Over Alcocke’s muted grumbling, they heard harsh laughter. They looked to the north. A near naked Indian wearing a coyote half-mask crouched on his ankles. He laughed uproariously. Clint started toward him. “Hey. I want to talk to you!”

The Indian stood, faced them with a grim visage, his arms across his chest and a tomahawk dangling from his left hand. When Clint ran closer, the Indian smiled broadly, and cut his right arm down to the side. Clint’s legs seemed mired in the sand. The Indian laughed again and turned to vanish down the rise. When Clint and a faster Kline got to the rise, he was out of sight.

Puzzled, Kline waved his hands in exasperation and said, “Where is he? He’s gone. Where the hell could he go?”

When the airmen had Alcocke cleaned off as best they could, they looked for the Indian’s tracks, or a path, but could find neither.

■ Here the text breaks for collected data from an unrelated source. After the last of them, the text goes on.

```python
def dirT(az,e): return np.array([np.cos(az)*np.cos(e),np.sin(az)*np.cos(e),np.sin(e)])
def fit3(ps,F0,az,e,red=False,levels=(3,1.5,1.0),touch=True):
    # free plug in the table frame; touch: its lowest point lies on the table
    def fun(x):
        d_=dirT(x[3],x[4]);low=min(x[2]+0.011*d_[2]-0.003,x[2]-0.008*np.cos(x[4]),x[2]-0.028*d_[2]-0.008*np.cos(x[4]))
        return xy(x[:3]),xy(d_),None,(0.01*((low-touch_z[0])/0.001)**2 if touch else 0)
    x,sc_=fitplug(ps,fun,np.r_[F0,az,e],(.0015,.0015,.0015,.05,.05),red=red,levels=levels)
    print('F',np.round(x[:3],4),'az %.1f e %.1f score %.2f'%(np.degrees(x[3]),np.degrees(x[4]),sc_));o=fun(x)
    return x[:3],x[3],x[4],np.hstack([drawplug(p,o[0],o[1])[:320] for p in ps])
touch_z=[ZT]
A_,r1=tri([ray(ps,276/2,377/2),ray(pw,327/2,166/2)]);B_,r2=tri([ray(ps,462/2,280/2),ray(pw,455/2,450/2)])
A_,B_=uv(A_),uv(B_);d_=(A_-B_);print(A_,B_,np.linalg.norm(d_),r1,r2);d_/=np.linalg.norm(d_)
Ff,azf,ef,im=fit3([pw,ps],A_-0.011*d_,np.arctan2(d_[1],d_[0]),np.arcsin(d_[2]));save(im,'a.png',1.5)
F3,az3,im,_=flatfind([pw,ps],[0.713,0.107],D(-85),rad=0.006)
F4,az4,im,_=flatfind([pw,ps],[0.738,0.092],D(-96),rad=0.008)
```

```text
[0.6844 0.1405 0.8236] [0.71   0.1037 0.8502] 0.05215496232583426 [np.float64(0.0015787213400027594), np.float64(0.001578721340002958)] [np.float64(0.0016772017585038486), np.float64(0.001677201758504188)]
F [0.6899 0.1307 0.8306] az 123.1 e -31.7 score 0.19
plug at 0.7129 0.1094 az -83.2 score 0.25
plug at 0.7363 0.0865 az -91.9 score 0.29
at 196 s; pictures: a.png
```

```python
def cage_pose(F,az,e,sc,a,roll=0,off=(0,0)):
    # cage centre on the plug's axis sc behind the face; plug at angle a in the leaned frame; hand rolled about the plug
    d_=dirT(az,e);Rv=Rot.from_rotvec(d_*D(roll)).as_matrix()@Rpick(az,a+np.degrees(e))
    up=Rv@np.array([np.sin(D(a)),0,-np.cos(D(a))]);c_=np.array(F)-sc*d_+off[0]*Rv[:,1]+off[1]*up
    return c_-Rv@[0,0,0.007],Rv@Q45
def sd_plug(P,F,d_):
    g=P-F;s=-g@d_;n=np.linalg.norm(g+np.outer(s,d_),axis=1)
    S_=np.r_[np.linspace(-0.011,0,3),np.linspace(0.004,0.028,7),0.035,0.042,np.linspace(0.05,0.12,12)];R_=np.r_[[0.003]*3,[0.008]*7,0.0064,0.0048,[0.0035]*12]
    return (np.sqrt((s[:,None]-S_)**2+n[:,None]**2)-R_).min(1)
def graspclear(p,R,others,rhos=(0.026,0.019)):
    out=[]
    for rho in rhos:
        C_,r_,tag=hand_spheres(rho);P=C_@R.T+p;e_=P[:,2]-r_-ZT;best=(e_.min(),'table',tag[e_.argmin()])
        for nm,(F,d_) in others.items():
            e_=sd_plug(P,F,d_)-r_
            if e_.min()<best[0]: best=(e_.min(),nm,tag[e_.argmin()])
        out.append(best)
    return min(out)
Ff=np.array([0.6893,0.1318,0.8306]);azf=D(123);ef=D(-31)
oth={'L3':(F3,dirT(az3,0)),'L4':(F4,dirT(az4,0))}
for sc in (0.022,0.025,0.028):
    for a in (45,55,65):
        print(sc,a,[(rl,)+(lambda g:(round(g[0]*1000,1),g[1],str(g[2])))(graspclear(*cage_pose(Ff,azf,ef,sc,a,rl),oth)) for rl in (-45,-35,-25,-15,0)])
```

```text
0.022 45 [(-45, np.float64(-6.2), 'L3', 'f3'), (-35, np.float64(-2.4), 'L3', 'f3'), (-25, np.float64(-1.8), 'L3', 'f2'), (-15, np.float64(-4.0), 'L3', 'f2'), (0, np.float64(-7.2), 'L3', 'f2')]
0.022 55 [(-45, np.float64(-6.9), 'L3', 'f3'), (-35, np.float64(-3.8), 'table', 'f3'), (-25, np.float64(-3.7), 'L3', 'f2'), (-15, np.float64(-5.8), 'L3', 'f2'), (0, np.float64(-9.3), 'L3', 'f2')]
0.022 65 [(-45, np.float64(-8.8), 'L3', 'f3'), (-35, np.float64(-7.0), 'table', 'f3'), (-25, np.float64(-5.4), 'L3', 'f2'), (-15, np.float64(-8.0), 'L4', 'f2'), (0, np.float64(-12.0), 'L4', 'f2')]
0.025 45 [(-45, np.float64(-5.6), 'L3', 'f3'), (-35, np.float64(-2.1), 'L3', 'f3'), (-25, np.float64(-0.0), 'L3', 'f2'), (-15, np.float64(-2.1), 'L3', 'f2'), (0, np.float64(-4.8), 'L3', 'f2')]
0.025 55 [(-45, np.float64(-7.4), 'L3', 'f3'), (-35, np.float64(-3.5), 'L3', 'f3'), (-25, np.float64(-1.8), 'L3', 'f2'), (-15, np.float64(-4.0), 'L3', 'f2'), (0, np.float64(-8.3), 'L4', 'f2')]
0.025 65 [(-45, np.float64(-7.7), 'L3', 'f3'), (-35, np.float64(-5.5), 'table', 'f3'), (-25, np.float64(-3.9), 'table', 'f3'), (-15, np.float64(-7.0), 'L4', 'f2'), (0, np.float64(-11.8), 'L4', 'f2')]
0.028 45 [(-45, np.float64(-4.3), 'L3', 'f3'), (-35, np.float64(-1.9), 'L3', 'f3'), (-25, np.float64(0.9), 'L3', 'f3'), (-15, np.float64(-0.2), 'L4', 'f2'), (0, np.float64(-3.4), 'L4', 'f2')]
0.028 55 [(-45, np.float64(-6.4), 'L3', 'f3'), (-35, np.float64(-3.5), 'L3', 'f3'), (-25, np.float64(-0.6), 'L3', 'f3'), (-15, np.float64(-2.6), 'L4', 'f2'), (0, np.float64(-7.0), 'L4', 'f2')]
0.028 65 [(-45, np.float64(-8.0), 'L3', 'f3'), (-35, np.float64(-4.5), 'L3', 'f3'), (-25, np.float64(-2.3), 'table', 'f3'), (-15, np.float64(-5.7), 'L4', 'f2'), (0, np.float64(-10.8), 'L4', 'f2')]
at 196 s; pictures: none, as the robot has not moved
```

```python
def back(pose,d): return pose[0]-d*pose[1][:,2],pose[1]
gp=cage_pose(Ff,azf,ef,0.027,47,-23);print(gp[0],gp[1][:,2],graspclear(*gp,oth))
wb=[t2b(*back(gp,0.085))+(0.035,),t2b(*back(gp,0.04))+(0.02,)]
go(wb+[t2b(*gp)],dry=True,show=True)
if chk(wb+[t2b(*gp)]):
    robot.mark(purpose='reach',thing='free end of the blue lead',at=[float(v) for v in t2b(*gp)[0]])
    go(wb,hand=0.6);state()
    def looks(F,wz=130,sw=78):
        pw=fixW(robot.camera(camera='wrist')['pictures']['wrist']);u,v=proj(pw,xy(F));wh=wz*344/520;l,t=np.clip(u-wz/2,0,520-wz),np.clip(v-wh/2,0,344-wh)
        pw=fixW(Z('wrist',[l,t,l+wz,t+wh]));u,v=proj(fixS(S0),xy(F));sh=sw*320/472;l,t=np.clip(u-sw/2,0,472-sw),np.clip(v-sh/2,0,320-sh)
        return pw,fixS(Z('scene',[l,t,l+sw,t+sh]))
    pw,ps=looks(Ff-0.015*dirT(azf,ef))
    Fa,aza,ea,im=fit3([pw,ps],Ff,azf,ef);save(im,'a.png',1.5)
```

Kline sniffed at the others, “Now maybe you believe Ross and I saw him before.”

Elsas, a lapsed Catholic, crossed himself. Clint said, “Okay fellows, enough about Indians. There is an explanation for what just happened, we just don’t know what it is yet. Our real problem is making that sprayer work.”

Elsas jumped down and picked up the nozzle end of the hose. He examined its construction and pushed his fingers into massed white wash. He looked at Clint. “Not too good, Chief…nozzle is jammed with white wash…even this diluted stuff.” Disgustedly he threw the nozzle down.

Having shot most of the morning on the sprayer project, shortly the troops went to lunch. Lorena worked in the restaurant but her mother was nowhere is sight. Clint smiling ever so slightly, said, “Good morning, Lorena.”

Without looking him in the face she said, “Good Morning Sergeant Greybull.” Then she read off today’s menu and went back into the kitchen.

The observing airmen couldn’t let that pass. “Good Morning Sergeant Greybull?” Kline mocked. “That was cold, very cold. Makes me wonder what dastardly deed, a certain Sergeant must have done to her mother the other night.” He along with the other  airmen looked expectantly at Clint.